Bum raps aren’t always fair.
One way or the other, certain aspects of the beer world are given
negative connotations they don’t really deserve. I’ve long been an apologist for the shaker
pint, that sturdy, versatile work horse so maligned by the snobs. I don’t think the three tier system’s such a
bad thing, either, as it helps to level the playing field and give more opportunity
to the little guys. I understand people’s
criticism of these entities, but can also see the good they offer.
Some bum raps come from misunderstanding or guilt by
association. What does the word ‘adjunct’
conjure for you? Not long ago, the word
became affixed to a style of beer that only recently had to be distinguished
& renamed, squeezed between “American” & “Lager”. American Adjunct Lager is, I believe, meant
to be a value-neutral descriptor, indicating the kind of traditional corn- or
rice- infused beer your grandfather (& most of America) drinks. But let’s face it - it’s pretty much a
bowdlerism for “shitty industrial beer”.
The word “adjunct” became taboo not because adjuncts are
inherently bad, but because craft fans saw them being abused & came to
assume that the sole purpose of using adjuncts was to thin the flavor &
cheapen the beer. The Brewers’
Association, up until last year, excluded from the definition of “craft brewery”
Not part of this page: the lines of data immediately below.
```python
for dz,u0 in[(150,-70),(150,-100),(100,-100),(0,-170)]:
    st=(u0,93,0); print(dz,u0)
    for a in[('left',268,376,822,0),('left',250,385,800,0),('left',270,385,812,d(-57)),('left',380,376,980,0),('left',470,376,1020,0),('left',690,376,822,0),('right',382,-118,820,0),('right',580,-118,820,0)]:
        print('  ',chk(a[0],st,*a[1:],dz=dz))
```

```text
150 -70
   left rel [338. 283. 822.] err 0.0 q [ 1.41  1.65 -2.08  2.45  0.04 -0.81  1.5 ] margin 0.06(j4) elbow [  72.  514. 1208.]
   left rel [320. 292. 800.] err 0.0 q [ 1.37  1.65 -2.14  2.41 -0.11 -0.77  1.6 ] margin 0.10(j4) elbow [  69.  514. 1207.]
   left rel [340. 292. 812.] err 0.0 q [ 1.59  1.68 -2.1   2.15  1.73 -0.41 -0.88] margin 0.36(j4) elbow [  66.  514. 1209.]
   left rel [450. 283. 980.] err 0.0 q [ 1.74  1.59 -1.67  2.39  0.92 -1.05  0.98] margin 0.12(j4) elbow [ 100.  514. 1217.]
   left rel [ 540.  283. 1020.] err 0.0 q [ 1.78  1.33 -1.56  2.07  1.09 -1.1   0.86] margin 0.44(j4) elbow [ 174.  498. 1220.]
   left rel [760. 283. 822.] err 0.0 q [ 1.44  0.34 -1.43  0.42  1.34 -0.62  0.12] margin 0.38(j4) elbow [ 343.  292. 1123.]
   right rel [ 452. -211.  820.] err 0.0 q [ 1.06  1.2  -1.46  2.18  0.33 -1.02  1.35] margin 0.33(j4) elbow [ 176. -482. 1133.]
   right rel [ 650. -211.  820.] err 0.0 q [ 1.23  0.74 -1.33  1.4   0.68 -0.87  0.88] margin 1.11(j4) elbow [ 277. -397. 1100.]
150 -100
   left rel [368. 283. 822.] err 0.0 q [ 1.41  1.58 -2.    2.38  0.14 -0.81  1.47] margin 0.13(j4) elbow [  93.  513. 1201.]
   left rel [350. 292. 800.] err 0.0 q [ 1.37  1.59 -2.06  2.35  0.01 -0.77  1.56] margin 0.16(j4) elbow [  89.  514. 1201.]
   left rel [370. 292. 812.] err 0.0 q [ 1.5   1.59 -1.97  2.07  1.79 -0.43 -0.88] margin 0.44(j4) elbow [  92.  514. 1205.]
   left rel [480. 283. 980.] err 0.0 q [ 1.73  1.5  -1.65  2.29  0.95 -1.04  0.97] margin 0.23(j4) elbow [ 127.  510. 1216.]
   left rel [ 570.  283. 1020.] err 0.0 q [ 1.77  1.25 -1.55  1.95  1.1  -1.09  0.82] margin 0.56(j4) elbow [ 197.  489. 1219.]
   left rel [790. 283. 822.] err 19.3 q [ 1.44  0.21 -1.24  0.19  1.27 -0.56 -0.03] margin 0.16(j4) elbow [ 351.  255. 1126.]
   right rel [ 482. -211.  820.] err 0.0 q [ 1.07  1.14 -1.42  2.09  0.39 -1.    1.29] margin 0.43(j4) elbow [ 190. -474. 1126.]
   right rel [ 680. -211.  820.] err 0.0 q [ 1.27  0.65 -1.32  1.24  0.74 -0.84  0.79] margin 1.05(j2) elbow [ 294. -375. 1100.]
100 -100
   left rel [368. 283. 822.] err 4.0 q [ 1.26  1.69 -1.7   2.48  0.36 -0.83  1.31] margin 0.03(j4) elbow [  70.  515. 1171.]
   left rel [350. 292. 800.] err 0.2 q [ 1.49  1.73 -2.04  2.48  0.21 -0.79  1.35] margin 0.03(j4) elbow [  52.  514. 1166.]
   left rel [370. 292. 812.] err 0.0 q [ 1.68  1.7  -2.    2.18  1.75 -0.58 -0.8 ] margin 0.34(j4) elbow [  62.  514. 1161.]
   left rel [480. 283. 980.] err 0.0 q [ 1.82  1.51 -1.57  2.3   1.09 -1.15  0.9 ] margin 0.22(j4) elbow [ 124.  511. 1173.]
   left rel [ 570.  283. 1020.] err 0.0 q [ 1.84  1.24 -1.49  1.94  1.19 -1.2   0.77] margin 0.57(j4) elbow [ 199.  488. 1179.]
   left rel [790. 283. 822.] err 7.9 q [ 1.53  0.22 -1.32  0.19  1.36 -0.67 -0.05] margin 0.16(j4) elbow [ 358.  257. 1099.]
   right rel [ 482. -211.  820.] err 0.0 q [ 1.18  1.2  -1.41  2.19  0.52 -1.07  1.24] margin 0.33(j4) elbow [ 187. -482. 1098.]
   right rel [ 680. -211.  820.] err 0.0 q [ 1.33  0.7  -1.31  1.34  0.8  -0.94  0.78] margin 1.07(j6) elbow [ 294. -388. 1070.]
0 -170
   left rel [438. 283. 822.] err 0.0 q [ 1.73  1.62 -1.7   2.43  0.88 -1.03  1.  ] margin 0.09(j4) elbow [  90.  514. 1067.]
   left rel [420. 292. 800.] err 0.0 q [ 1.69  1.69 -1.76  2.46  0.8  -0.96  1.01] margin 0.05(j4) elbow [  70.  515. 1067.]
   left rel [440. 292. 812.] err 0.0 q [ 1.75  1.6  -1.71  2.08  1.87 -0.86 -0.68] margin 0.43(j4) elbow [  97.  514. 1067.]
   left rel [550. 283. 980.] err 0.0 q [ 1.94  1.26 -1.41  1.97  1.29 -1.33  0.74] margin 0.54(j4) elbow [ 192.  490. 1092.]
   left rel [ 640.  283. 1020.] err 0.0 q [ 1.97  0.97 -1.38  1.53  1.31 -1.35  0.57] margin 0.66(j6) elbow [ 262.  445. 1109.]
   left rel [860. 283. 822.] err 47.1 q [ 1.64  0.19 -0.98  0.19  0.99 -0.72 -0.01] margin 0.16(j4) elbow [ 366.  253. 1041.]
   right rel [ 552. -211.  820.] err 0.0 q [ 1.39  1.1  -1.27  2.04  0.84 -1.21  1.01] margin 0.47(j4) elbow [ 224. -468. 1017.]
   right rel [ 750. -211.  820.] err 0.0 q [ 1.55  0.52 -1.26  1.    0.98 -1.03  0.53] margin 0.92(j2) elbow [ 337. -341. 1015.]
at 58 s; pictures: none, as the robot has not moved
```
any brewer whose flagship contained adjuncts.
The tent has since been expanded – “traditional” now denotes A brewer
that has a majority of its total beverage alcohol volume in beers whose flavor
derives from traditional or innovative brewing ingredients and their fermentation. Traditional or innovative? Huh? Anyway, craft brewing now includes those “adjunct
brewers” that were theretofore verboten, which essentially means that any
domestically-owned brewery making under 6,000,000 barrels a years is a craft
brewery.
But despite being tied to a stigmatized indigenous beer
style, adjuncts are not the enemy of good beer.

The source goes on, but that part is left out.